Slow Cooker Blueberry Peach Cobbler



Ingredients

For the fruit:

  • 14 ounces (about 4 cups) frozen or fresh peaches (peeled and sliced if fresh)
  • 9 ounces (2 cups) frozen or fresh blueberries
  • 2 tablespoons packed light brown sugar
  • ¼ cup honey
  • 1 teaspoon vanilla extract

For the cobbler dough:

  • 1 cup white whole wheat or all purpose flour
  • 3 tablespoons brown sugar
  • 1 ½ teaspoons baking powder
  • 1 teaspoon cinnamon
  • ¼ teaspoon salt
  • ¼ cup cold unsalted butter (4 tablespoons) cut into small cubes
  • ¼ cup milk
  • 1 teaspoon vanilla extract

Instructions

Make the fruit mixture:

  • Combine peaches, blueberries, brown sugar, honey, and vanilla in a large bowl. Stir and then set aside. It's ok if the honey and sugar aren't evenly distributed yet, as you will stir them again after you make the cobbler dough.

Make the cobbler dough:

  • In a medium bowl, whisk together the whole wheat flour, brown sugar, baking powder, cinnamon, and salt.
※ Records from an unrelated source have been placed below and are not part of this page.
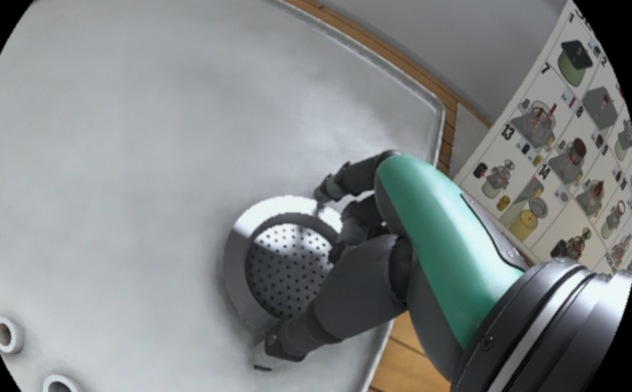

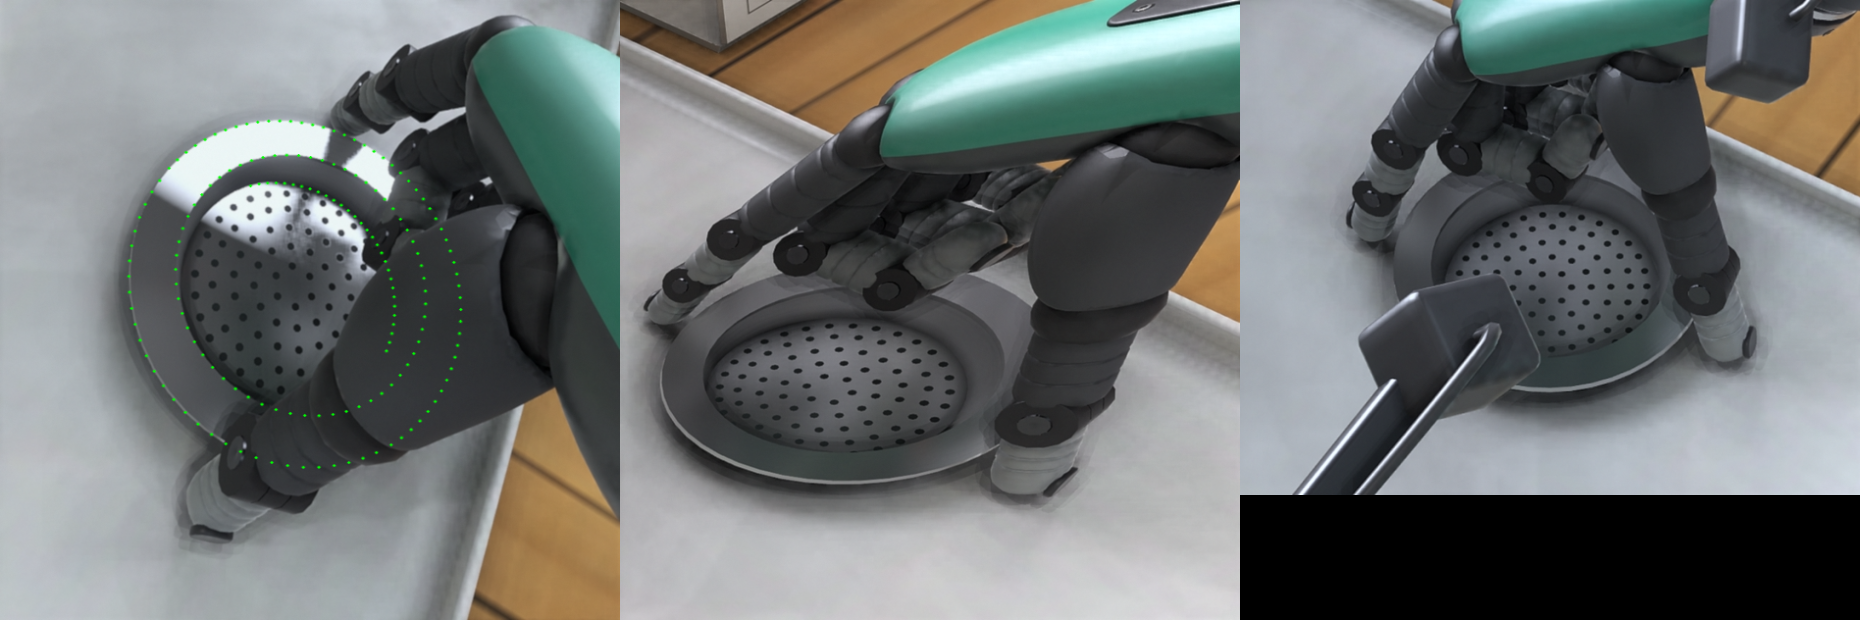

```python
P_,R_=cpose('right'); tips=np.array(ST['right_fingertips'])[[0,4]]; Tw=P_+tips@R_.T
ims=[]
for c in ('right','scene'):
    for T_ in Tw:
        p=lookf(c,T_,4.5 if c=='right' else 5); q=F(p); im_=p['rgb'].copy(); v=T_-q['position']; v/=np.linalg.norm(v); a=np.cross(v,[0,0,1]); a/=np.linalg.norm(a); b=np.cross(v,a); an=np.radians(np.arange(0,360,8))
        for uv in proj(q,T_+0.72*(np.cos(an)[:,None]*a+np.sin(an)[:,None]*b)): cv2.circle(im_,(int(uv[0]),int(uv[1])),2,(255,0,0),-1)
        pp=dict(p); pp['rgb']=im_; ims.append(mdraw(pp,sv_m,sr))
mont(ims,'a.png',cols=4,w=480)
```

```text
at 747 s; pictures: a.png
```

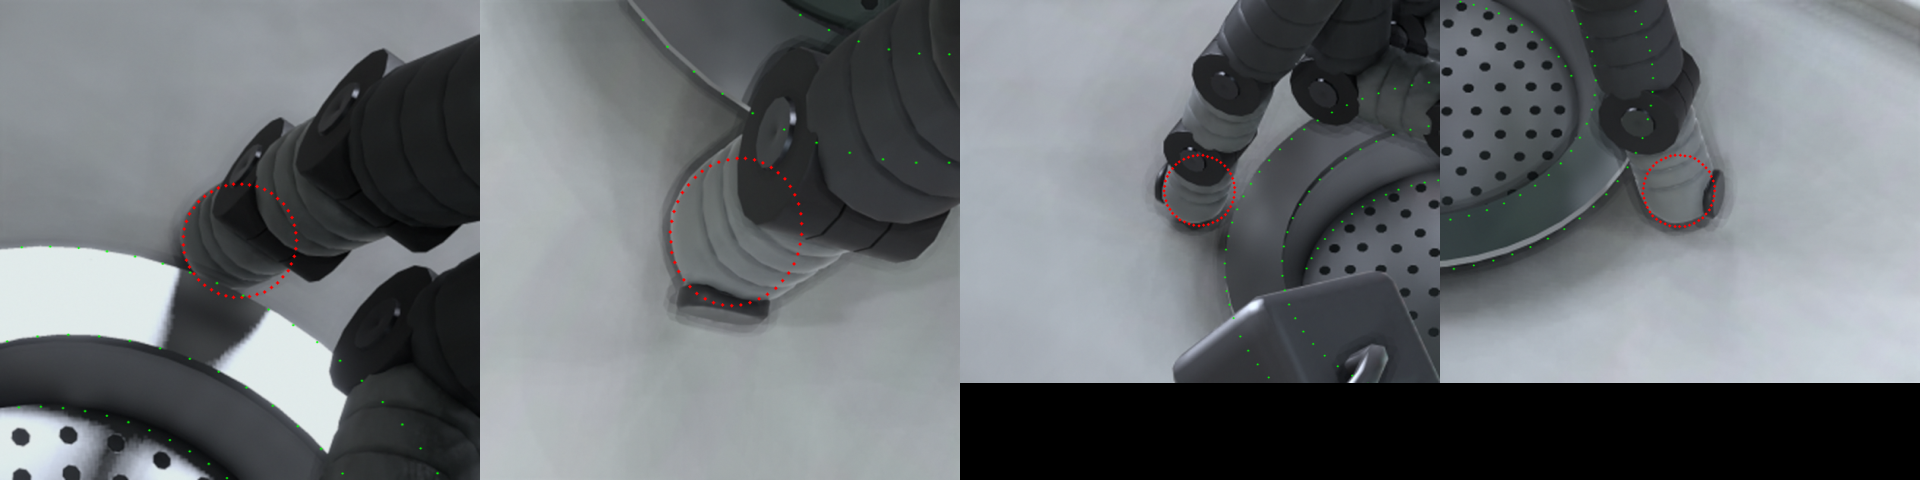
Using a pastry blender or your fingertips, cut in the butter until it is the size of small peas. Combine the milk and vanilla and then stir into the flour mixture until the dough comes together.
  • Lightly spray the bottom of the slow cooker with cooking spray. Crumble the dough evenly over the bottom of the slow cooker. Stir the fruit to make sure it's evenly coated with the honey and brown sugar, and then place on top of the dough.
  • Cover and cook on high for 2 ½ hours until filling is hot and bubbly. Serve warm, with ice cream if desired. Enjoy!